Nach den Erläuterungen des Senats können generell in einer Festpreisvereinbarung hinreichend wirtschaftlich vernünftige Gründe gegeben sein. Diese liegen dann vor, wenn sich das genaue Ausmaß der Behandlung bei Abschluss der Vereinbarung noch nicht mit hinreichender Sicherheit absehen lässt.

Diese Ausnahmevoraussetzung liegt im Streitfall aber nicht vor, da die Festpreisvereinbarung nicht datiert ist und kein Hinweis auf einen Festpreis aus den „Vorauszahlungsrechnungen“ von 2009 hervorgeht. Im Gegenteil ist dort nur von „Abschlagszahlungen für Chirurgie“ und „Vorauszahlungen für Zahnersatz“ die Rede.

Auch ist der vom Kläger angeführte „Festpreis mit Vertrauens-Garantie“ rechtlich keine Festpreisvereinbarung, denn der genannte Preis kann aufgrund des „Kleingedruckten im Behandlungsvertrag“ erhöht werden, weil sich die genannte Berechnung  nach dem derzeitigen Befund richtet. Ein anderer Befund könnte also die Berechnungsgrundlage wieder ändern.

Steuerliche Gestaltungsgründe maßgebend

Laut Senat wollte der  Steuerpflichtige mit seiner Vorgehensweise im Streitjahr einen maximalen Steuervorteil erzielen, was von ihm auch eingeräumt wurde. In 2009 erhielt er eine Abfindung in Höhe von 250.000 €, wodurch eine hohe Steuerprogression bestand. Eine Steuergestaltung (Vorauszahlungen von Krankheitskosten), die allein der Steuerminderung dienen soll und durch wirtschaftlich beachtliche außersteuerliche Gründe nicht gerechtfertigt werden kann, ist nach ständiger Rechtsprechung unangemessen und missbräuchlich.

Praxishinweis

Steuerpflichtige sollten im Hinblick auf besondere „Steueroptimierungen“ stets daran denken, dass unangemessen erscheinende Gestaltungen, die beim Steuerpflichtigen oder einem Dritten im Vergleich zu einer angemessenen Gestaltung zu einem gesetzlich nicht vorgesehenen Steuervorteil führen, vom Finanzamt immer unter dem Blickwinkel des § 42 AO (Missbrauch von Gestaltungsmöglichkeiten) geprüft werden.

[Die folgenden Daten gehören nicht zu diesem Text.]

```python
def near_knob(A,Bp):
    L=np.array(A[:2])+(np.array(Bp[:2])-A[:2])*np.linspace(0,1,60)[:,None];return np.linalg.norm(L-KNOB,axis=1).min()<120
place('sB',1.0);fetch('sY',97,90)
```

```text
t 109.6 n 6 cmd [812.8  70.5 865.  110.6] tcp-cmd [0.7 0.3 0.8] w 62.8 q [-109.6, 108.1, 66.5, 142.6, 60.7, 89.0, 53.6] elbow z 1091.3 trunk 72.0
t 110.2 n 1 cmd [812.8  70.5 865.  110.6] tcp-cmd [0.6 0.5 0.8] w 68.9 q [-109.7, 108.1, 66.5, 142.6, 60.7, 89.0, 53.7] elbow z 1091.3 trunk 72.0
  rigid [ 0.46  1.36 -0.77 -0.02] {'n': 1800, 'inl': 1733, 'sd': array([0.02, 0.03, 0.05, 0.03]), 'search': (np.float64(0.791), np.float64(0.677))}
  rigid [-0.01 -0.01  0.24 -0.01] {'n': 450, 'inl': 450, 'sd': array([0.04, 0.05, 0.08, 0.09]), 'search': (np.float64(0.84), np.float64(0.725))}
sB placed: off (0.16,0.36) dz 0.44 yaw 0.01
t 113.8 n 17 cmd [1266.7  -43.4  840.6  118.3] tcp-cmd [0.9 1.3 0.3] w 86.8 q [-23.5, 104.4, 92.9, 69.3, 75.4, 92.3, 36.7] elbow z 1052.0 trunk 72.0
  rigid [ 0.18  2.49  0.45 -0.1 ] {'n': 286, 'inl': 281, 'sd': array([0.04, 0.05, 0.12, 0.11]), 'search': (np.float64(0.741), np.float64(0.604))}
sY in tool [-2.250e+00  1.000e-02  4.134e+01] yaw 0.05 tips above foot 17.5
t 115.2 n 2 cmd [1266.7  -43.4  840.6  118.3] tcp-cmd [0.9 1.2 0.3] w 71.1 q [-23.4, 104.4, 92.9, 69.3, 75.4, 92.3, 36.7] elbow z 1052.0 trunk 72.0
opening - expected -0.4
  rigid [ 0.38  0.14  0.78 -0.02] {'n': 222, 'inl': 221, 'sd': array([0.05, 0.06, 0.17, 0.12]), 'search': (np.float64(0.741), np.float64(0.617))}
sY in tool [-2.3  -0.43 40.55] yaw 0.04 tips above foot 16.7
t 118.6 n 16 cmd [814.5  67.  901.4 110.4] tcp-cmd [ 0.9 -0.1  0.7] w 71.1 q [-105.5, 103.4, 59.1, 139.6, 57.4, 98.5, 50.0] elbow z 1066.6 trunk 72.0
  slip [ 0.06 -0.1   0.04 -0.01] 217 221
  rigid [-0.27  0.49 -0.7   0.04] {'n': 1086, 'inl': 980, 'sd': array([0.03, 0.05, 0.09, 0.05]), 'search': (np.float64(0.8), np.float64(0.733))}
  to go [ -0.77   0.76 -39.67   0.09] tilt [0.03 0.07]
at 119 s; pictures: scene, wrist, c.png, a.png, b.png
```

Das gilt aber dann nicht, wenn der Steuerpflichtige für die gewählte Gestaltung außersteuerliche Gründe nachweist, die nach dem Gesamtbild der Verhältnisse beachtlich sind. Diese außersteuerlichen Gründe sollten immer auch vom Finanzamt nachvollziehbar und nicht bar aller Lebenserfahrung sein.